Saisis sous forme de dépôts de plaintes ou découverts directement par l’activité des unités de Gendarmerie et des services de Police, les chiffres de la criminalité sont rassemblés depuis 1972 dans une base de données appelée « état 4001 » lorsqu’ils sont transmis au Parquet.

Cette base statistique est à l’origine des chiffres officiels sur la délinquance communiqués par l’État. Mais elle est incomplète.

La réticence des victimes à porter plainte

En effet, pour diverses raisons, parfois le sentiment que la police ou la gendarmerie ne pourront résoudre leur affaire ou par peur de représailles, des victimes ne portent pas plainte. Leurs affaires demeurent inconnues des autorités ou tout au moins ne sont pas enregistrées dans l’état 4001 (elles peuvent néanmoins faire l’objet d’une saisie sur une main courante). Ces faits alimentent le « chiffre noir » de la délinquance et doivent être ajoutés aux enregistrements de l’état 4001 pour fournir une mesure de la délinquance réelle.  

En ignorant une partie des infractions, les statistiques officielles issues de l’état 4001 fournissent donc une vision non exhaustive de la délinquance en Île-de-France.
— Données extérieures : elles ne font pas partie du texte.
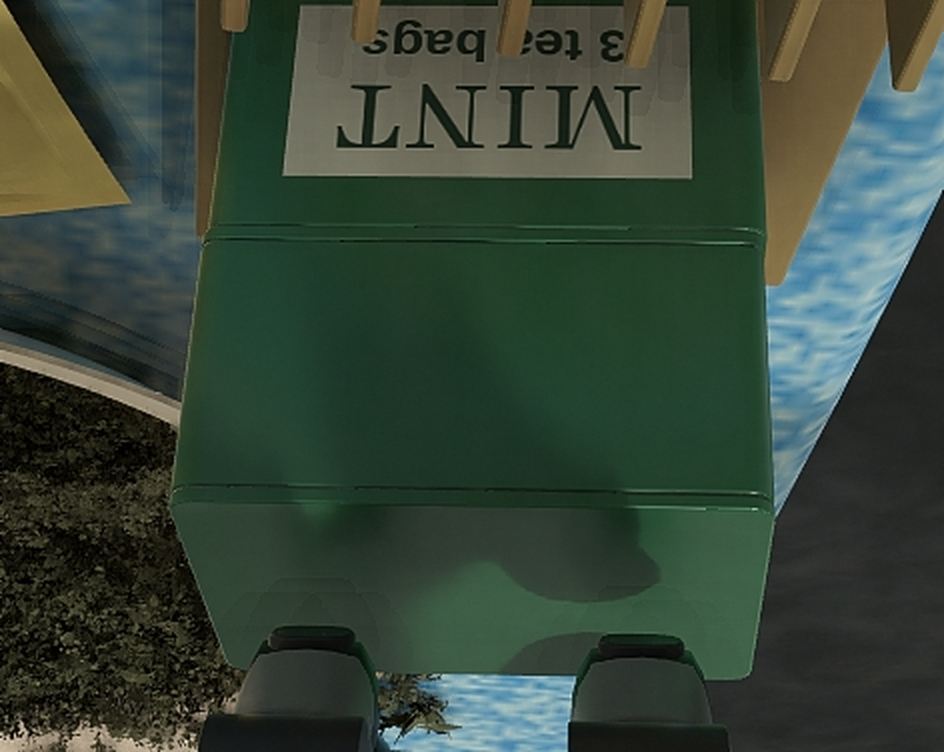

Lorsque les services publics parlent par exemple de 975 590 infractions au total enregistrées en 2004 sur la région, la réalité des faits commis est incontestablement supérieure à ce chiffre, mais dans une proportion inconnue.

Les enquêtes de victimation permettent d'interroger directement les Franciliens sur les actes de délinquance

C'est la raison pour laquelle le conseil régional d'Île-de-France à souhaité, dès 2001, mettre en place des enquêtes de victimation. Ces enquêtes permettent d'interroger directement les Franciliens sur les actes de délinquance auxquels ils ont pu être exposés, indépendamment du fait que leur affaire ait été signalée ou non aux autorités. Elles offrent une autre mesure de la délinquance censée englober le chiffre noir.  

À ce jour, il n’existe aucune méthode permettant de mesurer avec une grande précision le chiffre noir. L'étude elle-même présente des limites, qui expliquent notamment certaines divergences avec les chiffres officiels.

Ainsi, les enquêtes de victimation ne tiennent pas compte de certaines catégories de victimes (jeunes âgés de moins de 15 ans, victimes non franciliennes…).

D'autre part, les index des enquêtes ne correspondent pas exactement aux index des  infractions inclues dans l’état 4001.

En outre, la fiabilité de l'enquête dépend des personnes interrogées : les victimes sont supposées avoir déclaré les atteintes auxquelles elles ont été réellement exposées.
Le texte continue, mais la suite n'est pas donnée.